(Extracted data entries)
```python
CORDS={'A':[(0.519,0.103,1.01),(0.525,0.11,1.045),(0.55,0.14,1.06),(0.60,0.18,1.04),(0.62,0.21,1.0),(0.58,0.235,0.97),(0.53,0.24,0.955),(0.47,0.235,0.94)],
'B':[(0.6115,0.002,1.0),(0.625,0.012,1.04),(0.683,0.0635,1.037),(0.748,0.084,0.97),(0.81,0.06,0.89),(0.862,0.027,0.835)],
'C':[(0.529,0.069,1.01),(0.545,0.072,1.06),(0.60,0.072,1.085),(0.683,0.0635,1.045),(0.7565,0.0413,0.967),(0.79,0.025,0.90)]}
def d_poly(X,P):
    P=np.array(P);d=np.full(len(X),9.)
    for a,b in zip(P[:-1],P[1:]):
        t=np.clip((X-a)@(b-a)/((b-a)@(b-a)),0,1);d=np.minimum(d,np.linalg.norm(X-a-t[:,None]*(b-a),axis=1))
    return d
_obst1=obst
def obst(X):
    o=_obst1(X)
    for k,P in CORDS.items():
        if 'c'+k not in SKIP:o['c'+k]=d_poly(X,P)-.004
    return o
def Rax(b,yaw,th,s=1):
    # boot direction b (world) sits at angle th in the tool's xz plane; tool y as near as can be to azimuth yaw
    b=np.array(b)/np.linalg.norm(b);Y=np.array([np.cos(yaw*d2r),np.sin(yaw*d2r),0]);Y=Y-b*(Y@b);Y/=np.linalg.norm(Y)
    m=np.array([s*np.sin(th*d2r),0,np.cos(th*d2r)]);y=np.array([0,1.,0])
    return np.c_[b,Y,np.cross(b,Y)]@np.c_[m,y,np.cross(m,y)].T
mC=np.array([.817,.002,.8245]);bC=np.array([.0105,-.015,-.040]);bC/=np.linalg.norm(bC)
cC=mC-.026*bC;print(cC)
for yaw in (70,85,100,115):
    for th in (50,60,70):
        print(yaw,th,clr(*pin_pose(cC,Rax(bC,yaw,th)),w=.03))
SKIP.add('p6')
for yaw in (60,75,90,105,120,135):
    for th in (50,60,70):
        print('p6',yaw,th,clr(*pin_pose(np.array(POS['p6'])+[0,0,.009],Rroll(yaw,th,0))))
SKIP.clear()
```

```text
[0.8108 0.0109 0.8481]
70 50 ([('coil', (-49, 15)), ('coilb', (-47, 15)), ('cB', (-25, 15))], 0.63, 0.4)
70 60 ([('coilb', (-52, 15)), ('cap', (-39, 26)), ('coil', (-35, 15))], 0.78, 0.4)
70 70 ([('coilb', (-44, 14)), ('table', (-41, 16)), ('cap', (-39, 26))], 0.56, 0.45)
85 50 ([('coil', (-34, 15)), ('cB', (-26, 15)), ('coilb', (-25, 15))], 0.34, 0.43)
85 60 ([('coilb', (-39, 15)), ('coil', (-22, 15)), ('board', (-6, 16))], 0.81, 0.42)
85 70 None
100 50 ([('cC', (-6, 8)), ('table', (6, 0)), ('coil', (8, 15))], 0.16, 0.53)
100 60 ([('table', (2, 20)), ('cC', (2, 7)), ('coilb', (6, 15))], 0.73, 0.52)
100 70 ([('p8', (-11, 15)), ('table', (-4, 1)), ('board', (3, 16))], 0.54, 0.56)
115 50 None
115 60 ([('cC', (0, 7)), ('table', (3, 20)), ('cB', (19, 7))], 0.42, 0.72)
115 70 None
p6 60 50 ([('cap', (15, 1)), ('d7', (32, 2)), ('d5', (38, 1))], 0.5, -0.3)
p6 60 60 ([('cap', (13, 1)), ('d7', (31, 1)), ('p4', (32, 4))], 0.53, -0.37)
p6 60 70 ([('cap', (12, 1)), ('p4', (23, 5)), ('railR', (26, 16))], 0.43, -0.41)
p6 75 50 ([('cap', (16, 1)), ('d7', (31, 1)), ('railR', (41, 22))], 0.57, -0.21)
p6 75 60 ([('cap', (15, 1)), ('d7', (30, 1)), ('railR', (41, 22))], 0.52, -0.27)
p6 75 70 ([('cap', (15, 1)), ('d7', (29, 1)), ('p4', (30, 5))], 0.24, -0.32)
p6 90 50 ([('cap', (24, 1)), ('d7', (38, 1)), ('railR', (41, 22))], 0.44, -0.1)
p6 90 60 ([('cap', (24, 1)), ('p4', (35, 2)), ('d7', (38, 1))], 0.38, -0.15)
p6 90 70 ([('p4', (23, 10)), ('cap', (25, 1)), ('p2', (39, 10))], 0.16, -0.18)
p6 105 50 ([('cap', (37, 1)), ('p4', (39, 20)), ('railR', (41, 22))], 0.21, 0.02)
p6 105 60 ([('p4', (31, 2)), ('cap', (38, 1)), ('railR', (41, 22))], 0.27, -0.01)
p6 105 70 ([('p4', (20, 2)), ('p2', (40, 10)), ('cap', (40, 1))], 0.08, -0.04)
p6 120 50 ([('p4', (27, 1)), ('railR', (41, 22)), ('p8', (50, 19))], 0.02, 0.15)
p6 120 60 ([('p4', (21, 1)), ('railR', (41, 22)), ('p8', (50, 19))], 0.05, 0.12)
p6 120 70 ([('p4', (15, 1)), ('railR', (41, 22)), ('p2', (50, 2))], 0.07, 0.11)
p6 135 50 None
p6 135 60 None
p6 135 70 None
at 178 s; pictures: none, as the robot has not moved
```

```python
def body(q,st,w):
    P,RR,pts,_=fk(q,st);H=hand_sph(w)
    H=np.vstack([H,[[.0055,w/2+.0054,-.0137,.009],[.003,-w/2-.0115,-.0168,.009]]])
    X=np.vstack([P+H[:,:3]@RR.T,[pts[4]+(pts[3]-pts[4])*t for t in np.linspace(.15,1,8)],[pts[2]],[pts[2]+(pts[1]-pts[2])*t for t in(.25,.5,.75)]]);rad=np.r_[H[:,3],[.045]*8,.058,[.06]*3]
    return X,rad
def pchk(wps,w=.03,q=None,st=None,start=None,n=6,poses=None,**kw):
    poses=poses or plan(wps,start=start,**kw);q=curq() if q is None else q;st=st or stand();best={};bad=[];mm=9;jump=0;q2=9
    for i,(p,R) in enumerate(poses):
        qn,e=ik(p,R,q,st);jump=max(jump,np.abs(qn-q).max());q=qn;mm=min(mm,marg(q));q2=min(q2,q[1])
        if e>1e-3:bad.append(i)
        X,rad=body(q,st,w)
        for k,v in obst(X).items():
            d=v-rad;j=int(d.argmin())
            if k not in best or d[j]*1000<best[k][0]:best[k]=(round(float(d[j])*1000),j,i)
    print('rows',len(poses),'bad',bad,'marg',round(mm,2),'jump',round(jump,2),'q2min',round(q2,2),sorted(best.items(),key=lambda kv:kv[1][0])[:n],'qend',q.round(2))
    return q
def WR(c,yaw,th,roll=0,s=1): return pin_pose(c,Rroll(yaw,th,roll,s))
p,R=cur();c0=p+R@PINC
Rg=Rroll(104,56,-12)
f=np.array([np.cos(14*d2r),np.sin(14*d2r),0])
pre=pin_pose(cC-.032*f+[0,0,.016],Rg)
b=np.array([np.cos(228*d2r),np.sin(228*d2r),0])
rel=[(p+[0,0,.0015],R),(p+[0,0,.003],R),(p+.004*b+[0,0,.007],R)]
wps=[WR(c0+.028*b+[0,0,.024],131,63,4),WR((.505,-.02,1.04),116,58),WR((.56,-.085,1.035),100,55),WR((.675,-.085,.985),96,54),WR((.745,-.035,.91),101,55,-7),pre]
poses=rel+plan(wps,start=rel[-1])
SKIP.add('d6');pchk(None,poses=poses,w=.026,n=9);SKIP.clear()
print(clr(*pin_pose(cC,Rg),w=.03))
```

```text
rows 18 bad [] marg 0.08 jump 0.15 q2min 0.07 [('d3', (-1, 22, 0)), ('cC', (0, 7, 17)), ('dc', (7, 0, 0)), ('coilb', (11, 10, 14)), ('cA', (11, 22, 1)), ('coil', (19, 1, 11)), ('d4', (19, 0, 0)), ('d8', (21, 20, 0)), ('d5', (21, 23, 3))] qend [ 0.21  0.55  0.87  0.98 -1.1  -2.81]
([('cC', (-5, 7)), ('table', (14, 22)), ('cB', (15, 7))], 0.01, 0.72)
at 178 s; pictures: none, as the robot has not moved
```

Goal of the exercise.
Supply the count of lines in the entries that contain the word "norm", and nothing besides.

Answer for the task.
3